I have this exercise.
Let $(x_0, x_1, x_2, x_3)$ be coordinates in $\mathbb{R}^4$ and let $$ w = dx_0 \wedge dx_1 + dx_2 \wedge dx_3 $$. Let $u: \mathbb{R}^4 \rightarrow \mathbb{R}$ be a smooth function and $X$ be the following vector field: $$ X = -\partial_1(u)\partial_0 +\partial_0(u)\partial_1 -\partial_3(u)\partial_3 +\partial_2(u)\partial_3 $$
Show that if $\phi_t^X$ defines the flow of X and $\phi_1^X$ is defined, then $(\phi_1^X)^* w = w.$
[Hint: Consider $\frac{d}{dt}(\phi_t^X)^* w$]
Hint Define $\gamma : \mathbb{R} \to \mathbb{R}^4$ to be the solution of $\gamma' = X(\gamma)$ and $\gamma(0) = p \in \mathbb{R}^4$. The flow you want to compute is $\varphi_t^X(p) = \gamma(t)$.
Write $\gamma = (x_0(t),x_1(t),x_2(t),x_4(t))$ in coordinates and find the differential equations verified by the coordinates.
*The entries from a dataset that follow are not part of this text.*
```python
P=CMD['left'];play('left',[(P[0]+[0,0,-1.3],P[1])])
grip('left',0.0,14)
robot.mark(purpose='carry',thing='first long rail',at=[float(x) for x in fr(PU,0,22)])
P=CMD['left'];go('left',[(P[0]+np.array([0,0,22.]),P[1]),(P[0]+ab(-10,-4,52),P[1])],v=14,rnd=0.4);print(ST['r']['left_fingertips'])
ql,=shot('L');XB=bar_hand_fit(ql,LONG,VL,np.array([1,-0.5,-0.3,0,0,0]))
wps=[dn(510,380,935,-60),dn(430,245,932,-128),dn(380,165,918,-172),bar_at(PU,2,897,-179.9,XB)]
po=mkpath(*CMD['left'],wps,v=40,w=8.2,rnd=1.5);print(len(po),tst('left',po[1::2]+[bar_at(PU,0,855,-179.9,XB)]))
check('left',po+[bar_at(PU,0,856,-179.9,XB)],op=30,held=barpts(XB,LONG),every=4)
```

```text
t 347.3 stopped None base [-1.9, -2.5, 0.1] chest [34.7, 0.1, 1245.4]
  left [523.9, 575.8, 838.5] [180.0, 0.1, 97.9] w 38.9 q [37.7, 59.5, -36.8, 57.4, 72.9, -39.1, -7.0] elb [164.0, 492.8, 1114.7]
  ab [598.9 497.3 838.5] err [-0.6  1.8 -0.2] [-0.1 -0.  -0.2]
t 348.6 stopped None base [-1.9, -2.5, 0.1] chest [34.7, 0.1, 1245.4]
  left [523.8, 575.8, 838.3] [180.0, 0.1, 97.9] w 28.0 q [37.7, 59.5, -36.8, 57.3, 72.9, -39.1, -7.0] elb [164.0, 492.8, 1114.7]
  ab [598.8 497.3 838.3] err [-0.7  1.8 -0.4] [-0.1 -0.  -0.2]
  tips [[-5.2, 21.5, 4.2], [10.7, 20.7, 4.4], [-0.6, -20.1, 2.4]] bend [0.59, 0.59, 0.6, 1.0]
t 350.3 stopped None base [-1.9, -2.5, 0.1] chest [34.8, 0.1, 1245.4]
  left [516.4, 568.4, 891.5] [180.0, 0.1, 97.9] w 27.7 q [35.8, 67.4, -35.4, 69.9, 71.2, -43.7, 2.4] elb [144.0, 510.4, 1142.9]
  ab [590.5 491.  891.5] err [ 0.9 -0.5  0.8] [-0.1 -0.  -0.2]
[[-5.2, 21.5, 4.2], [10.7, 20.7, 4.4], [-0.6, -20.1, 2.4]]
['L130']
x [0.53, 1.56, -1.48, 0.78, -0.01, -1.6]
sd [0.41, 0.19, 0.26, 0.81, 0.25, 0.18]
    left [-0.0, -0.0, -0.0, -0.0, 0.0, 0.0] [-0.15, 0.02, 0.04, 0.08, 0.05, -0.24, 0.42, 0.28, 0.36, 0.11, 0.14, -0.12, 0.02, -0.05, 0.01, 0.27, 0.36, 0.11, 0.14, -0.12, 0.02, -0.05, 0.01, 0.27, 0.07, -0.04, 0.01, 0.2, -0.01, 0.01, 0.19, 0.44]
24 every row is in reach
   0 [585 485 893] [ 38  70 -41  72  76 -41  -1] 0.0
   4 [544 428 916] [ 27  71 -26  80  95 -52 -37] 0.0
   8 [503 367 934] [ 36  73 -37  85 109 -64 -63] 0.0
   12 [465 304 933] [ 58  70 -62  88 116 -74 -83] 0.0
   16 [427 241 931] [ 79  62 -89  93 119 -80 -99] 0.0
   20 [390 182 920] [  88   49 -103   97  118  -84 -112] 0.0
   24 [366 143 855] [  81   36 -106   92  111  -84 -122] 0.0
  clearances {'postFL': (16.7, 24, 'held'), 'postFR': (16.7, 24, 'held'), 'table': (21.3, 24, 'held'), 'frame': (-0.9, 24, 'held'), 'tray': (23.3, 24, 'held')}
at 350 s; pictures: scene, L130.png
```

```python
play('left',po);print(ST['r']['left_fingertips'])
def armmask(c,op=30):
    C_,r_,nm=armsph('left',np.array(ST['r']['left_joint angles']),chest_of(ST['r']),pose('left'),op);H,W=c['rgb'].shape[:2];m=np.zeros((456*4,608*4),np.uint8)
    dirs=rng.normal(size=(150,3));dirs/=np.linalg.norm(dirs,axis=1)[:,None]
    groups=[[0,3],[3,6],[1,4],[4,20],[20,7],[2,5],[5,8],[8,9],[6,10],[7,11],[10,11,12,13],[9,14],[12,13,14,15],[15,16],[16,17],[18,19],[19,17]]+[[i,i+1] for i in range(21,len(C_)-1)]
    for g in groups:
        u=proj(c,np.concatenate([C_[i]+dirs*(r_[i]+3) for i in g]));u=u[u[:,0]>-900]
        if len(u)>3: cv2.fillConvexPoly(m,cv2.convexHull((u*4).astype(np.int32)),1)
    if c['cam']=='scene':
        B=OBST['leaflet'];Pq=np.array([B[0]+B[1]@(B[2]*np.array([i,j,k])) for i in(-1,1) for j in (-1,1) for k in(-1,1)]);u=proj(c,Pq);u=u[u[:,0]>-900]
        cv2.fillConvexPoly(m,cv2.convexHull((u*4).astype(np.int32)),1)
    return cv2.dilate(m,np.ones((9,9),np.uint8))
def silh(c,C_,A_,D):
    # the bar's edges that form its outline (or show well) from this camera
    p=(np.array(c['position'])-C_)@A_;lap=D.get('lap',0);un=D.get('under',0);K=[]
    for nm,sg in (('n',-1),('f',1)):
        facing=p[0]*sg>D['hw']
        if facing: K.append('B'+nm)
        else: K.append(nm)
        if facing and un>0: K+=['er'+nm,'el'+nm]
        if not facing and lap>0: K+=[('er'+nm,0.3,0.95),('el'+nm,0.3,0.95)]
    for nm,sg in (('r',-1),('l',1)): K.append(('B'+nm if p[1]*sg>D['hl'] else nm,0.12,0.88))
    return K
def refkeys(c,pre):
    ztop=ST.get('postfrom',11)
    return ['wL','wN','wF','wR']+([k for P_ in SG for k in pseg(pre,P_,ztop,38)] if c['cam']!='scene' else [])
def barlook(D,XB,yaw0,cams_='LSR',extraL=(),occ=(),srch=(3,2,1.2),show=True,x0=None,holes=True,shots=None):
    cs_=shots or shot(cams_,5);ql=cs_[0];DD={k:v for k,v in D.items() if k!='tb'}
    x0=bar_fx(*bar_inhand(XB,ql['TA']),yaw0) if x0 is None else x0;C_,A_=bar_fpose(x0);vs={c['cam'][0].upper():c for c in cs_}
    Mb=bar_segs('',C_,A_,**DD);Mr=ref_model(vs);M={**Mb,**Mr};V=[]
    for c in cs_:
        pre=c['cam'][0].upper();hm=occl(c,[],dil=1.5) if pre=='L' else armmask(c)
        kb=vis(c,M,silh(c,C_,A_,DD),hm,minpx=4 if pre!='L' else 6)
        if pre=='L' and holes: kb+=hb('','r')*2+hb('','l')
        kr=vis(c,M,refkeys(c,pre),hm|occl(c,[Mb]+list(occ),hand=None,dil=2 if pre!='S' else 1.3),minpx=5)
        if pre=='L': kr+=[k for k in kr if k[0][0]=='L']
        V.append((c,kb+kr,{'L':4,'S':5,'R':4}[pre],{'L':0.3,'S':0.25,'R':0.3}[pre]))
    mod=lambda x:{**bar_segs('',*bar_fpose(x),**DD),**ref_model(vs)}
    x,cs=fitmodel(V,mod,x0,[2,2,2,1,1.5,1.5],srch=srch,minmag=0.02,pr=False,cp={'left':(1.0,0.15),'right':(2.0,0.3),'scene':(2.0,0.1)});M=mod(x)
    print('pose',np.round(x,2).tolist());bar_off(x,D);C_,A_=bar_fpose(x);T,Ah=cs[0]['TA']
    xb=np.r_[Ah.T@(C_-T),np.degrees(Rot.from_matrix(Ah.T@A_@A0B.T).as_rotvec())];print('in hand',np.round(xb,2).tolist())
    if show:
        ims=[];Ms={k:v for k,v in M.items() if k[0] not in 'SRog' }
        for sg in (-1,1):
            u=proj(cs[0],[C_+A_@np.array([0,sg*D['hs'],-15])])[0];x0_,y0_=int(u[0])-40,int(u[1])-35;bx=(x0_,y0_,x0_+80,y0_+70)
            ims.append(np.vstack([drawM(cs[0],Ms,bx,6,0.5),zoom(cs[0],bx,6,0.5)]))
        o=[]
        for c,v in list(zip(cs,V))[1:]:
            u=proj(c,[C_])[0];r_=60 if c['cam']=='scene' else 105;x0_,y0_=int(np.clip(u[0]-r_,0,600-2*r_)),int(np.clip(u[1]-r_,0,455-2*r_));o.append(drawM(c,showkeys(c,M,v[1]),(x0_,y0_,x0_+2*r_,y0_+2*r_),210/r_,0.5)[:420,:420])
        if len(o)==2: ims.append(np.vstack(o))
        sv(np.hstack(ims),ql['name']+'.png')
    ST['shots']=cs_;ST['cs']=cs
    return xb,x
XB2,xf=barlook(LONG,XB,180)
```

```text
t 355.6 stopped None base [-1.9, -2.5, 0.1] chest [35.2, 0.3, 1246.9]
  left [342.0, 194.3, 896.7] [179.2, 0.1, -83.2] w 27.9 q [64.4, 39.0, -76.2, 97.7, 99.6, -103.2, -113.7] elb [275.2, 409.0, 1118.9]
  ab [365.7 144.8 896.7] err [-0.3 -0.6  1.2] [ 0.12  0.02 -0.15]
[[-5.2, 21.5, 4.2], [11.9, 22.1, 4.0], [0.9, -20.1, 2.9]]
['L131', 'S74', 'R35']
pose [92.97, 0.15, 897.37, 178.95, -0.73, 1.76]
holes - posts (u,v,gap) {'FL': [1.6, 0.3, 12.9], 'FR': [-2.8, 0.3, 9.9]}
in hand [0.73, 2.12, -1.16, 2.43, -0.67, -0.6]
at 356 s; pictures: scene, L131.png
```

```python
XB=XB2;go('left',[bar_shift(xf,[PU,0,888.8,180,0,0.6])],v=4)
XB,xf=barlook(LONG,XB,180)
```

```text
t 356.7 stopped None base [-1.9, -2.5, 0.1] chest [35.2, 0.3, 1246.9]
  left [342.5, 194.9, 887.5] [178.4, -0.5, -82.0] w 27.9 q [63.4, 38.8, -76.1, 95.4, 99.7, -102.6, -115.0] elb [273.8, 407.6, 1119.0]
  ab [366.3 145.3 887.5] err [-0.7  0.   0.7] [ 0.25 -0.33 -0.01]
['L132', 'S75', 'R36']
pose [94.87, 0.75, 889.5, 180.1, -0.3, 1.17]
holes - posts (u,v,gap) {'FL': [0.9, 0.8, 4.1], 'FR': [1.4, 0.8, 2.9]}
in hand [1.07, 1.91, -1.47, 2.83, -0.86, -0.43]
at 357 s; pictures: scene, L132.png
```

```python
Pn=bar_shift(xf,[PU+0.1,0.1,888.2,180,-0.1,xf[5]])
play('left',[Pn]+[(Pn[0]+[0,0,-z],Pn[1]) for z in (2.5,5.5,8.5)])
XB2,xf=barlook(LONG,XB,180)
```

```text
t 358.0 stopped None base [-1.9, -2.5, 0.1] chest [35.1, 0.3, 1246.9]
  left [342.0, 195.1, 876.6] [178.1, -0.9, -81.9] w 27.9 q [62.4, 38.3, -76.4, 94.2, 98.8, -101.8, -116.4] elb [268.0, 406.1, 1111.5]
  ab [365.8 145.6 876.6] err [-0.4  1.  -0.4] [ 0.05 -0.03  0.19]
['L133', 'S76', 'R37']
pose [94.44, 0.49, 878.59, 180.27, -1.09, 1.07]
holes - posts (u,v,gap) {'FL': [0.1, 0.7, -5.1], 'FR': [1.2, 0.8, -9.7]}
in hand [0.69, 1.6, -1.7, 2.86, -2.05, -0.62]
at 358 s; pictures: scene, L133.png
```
For example, for the first and second coordinate: \begin{align} {x_0}'(t) &= -\partial_1u(x_0(t),x_1(t),x_2(t),x_3(t))\\ {x_1}'(t) &= \partial_0 u(x_0(t),x_1(t),x_2(t),x_3(t)) \end{align}
Remark it appears constant are not integral curves of the vector field if $\partial u$ is not zero.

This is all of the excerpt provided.